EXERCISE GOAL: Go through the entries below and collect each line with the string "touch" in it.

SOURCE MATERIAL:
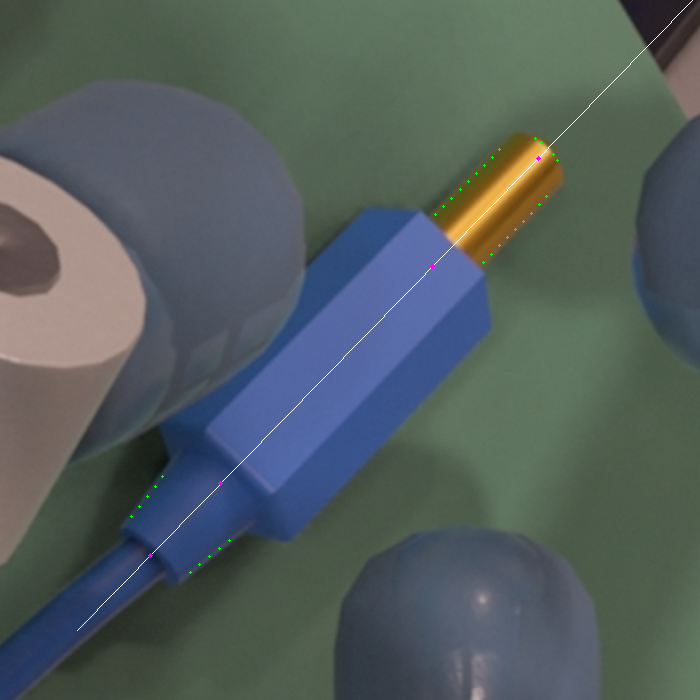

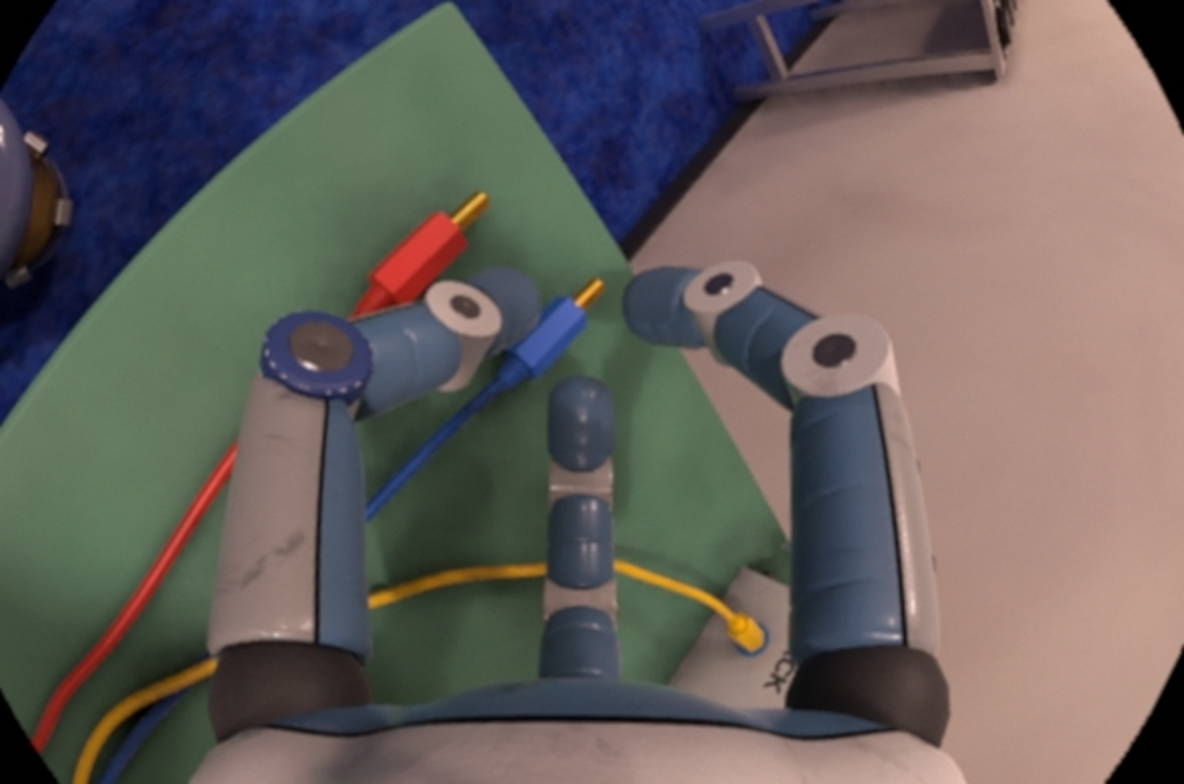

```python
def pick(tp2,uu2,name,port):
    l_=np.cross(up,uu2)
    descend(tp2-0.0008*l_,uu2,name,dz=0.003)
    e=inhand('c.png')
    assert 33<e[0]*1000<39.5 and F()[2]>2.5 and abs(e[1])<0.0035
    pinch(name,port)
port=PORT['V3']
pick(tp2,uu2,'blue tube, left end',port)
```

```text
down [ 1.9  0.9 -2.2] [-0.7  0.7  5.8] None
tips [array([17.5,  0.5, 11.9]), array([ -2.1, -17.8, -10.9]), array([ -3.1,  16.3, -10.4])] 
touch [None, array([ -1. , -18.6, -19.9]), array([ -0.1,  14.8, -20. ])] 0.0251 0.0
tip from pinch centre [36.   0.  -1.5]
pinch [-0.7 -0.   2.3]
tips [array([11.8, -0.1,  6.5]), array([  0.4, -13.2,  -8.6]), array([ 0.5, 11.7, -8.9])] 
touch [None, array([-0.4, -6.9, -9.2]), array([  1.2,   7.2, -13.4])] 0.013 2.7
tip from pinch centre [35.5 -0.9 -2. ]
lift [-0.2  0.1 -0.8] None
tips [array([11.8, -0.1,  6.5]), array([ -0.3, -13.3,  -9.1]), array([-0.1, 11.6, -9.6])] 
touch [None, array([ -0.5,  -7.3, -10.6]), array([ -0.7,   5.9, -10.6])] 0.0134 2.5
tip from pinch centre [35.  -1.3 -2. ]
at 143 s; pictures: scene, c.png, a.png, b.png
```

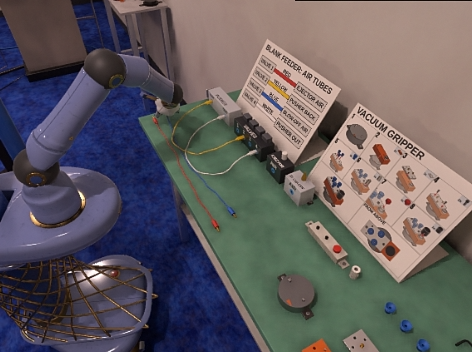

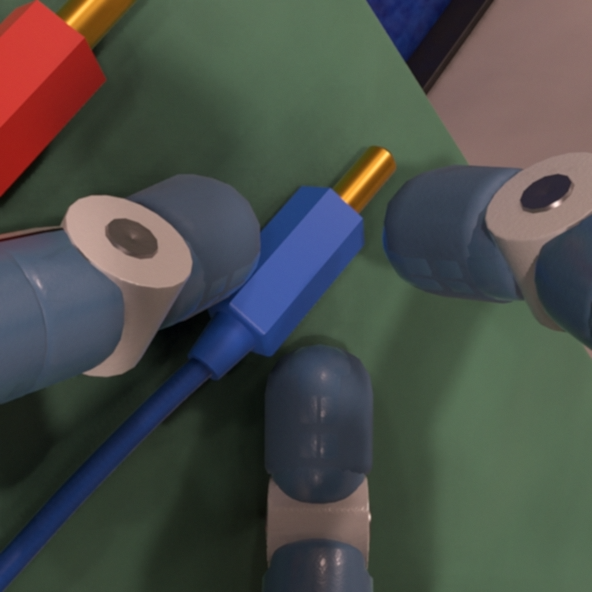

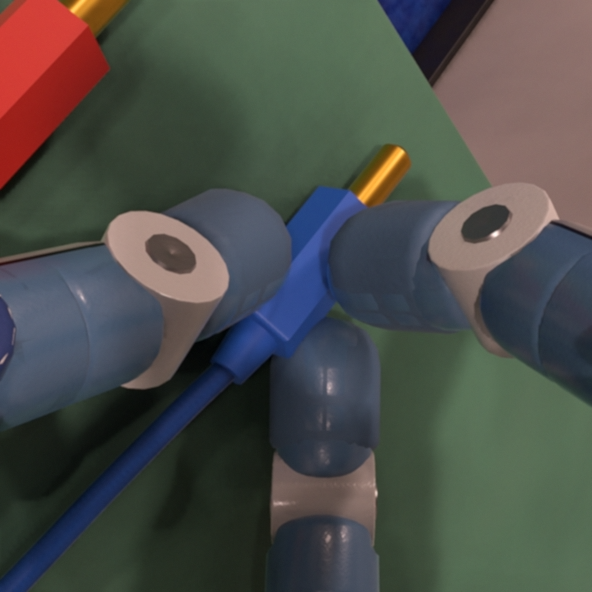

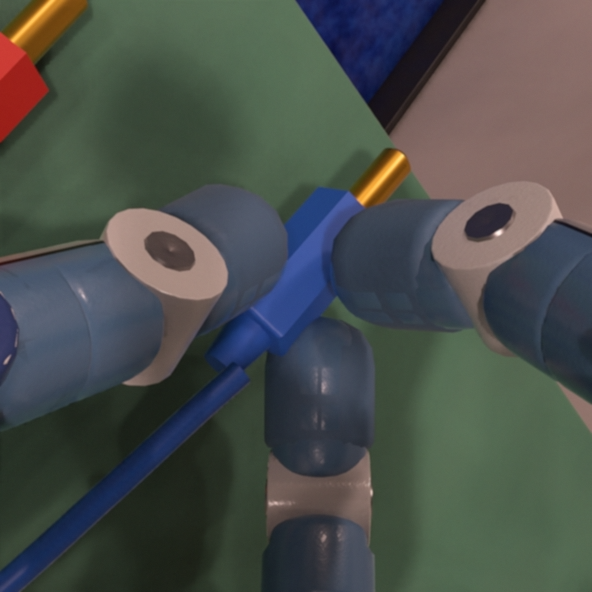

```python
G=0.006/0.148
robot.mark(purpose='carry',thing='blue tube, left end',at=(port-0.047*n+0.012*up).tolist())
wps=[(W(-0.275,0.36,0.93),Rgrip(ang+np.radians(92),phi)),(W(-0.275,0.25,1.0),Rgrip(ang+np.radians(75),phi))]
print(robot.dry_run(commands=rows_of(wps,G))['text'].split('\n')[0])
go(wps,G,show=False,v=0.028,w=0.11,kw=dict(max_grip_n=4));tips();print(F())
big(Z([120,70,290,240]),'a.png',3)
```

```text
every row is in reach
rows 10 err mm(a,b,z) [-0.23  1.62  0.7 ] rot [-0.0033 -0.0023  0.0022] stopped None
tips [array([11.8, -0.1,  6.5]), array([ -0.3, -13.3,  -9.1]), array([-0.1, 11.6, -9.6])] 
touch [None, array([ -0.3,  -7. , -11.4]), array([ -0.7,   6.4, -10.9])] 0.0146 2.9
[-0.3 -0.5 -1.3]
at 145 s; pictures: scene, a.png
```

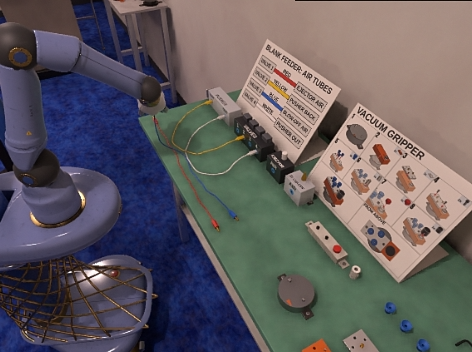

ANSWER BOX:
touch [None, array([ -1. , -18.6, -19.9]), array([ -0.1,  14.8, -20. ])] 0.0251 0.0
touch [None, array([-0.4, -6.9, -9.2]), array([  1.2,   7.2, -13.4])] 0.013 2.7
touch [None, array([ -0.5,  -7.3, -10.6]), array([ -0.7,   5.9, -10.6])] 0.0134 2.5
touch [None, array([ -0.3,  -7. , -11.4]), array([ -0.7,   6.4, -10.9])] 0.0146 2.9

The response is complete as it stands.